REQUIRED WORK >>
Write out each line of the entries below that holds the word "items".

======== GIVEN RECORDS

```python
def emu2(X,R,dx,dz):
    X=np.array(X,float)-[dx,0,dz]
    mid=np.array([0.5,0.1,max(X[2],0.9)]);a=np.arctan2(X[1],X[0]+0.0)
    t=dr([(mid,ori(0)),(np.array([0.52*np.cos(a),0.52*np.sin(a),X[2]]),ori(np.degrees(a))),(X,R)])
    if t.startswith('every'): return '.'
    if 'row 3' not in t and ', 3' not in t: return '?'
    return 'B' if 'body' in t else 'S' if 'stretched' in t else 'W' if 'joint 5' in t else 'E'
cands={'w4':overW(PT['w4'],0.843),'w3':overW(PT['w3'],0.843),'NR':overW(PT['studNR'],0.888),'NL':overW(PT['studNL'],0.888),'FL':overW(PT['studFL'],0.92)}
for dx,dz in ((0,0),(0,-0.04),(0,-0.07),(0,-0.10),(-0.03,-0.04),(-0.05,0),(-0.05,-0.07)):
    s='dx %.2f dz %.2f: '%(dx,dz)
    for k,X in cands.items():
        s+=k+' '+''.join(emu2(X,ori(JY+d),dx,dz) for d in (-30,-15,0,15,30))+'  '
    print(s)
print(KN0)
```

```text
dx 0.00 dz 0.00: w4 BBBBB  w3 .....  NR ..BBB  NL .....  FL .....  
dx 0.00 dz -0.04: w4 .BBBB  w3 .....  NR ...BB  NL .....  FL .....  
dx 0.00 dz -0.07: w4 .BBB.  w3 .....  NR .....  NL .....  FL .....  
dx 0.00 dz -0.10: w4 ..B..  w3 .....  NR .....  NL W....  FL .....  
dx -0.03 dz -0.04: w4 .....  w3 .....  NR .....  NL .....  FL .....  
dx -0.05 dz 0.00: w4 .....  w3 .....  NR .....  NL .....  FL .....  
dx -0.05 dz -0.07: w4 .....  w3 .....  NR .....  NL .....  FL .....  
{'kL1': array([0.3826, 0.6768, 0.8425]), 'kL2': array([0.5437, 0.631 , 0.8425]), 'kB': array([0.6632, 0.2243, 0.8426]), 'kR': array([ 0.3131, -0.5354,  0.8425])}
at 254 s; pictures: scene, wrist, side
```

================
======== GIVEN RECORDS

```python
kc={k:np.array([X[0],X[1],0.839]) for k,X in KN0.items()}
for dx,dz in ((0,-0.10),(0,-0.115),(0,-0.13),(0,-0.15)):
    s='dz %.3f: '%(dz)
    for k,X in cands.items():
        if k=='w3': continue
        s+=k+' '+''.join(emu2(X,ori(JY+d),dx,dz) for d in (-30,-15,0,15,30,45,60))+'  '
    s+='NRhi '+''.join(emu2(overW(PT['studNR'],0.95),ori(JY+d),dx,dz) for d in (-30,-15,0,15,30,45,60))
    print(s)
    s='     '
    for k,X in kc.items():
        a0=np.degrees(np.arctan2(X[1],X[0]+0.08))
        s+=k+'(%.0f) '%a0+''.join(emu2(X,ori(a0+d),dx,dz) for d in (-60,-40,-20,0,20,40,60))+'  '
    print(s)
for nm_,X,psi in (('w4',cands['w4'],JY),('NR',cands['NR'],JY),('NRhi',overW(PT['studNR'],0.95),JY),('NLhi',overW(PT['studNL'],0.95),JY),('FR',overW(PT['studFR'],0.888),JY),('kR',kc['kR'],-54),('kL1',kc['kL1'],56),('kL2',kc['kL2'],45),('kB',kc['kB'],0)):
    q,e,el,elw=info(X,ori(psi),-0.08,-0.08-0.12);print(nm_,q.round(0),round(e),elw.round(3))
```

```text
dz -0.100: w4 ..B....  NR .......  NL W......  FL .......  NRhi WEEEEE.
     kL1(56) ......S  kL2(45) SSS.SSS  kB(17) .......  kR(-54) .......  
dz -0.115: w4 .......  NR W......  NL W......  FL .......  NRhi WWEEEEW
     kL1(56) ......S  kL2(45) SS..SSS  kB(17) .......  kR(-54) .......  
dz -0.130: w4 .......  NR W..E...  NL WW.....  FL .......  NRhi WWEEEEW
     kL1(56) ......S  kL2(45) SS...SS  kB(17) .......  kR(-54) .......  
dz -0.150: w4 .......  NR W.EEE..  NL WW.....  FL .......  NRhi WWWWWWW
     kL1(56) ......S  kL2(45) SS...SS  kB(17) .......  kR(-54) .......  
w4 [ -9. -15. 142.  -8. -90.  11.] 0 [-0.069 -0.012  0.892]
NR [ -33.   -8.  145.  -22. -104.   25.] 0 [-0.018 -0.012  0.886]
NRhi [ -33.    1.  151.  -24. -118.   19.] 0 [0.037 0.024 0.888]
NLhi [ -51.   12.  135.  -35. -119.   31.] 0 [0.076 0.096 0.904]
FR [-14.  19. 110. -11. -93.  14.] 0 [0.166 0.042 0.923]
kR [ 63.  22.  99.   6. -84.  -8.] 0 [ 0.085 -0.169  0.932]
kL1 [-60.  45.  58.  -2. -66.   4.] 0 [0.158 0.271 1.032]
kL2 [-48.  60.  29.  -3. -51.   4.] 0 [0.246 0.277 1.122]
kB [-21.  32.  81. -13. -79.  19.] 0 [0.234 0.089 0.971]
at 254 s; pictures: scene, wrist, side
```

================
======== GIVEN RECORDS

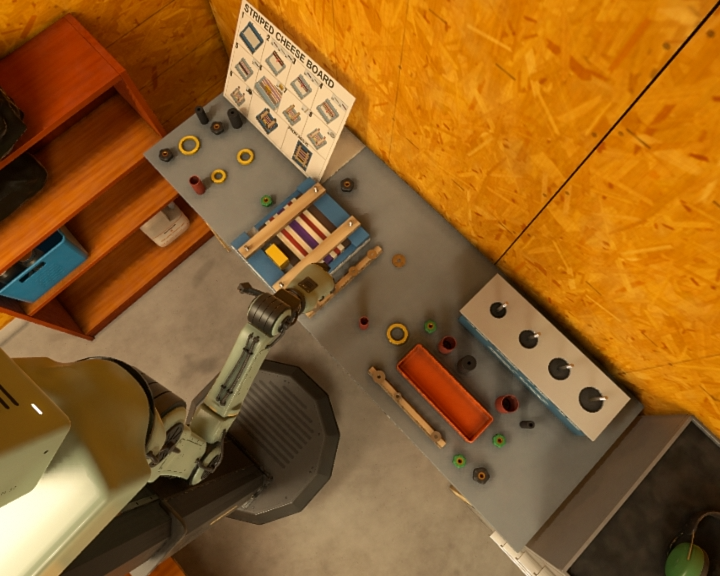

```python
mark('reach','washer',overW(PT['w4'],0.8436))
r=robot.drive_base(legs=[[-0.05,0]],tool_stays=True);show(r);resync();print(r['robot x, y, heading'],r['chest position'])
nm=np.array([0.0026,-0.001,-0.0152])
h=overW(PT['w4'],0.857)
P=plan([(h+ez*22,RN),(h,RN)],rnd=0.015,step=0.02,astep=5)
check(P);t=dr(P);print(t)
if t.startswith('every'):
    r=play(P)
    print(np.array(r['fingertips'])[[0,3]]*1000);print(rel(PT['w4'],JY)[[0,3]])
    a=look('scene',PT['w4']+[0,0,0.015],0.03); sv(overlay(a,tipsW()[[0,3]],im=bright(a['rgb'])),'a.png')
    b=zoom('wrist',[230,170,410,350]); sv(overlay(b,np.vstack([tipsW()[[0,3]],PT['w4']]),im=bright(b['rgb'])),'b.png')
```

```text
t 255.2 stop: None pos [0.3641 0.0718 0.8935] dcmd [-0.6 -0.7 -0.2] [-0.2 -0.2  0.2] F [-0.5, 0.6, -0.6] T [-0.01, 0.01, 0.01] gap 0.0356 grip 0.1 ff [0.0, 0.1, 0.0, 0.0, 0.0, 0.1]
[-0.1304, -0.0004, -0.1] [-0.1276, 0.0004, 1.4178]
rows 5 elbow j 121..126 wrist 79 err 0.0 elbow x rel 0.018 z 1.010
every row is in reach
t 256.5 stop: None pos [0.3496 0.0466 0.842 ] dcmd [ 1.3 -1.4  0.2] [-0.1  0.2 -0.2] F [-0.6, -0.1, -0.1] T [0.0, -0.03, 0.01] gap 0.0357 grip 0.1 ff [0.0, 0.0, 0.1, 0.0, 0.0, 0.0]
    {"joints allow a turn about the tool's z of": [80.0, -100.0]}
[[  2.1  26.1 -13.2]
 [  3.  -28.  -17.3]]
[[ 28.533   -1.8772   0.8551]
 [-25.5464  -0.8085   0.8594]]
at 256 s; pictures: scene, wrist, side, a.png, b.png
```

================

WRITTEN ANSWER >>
    for k,X in cands.items():
kc={k:np.array([X[0],X[1],0.839]) for k,X in KN0.items()}
    for k,X in cands.items():
    for k,X in kc.items():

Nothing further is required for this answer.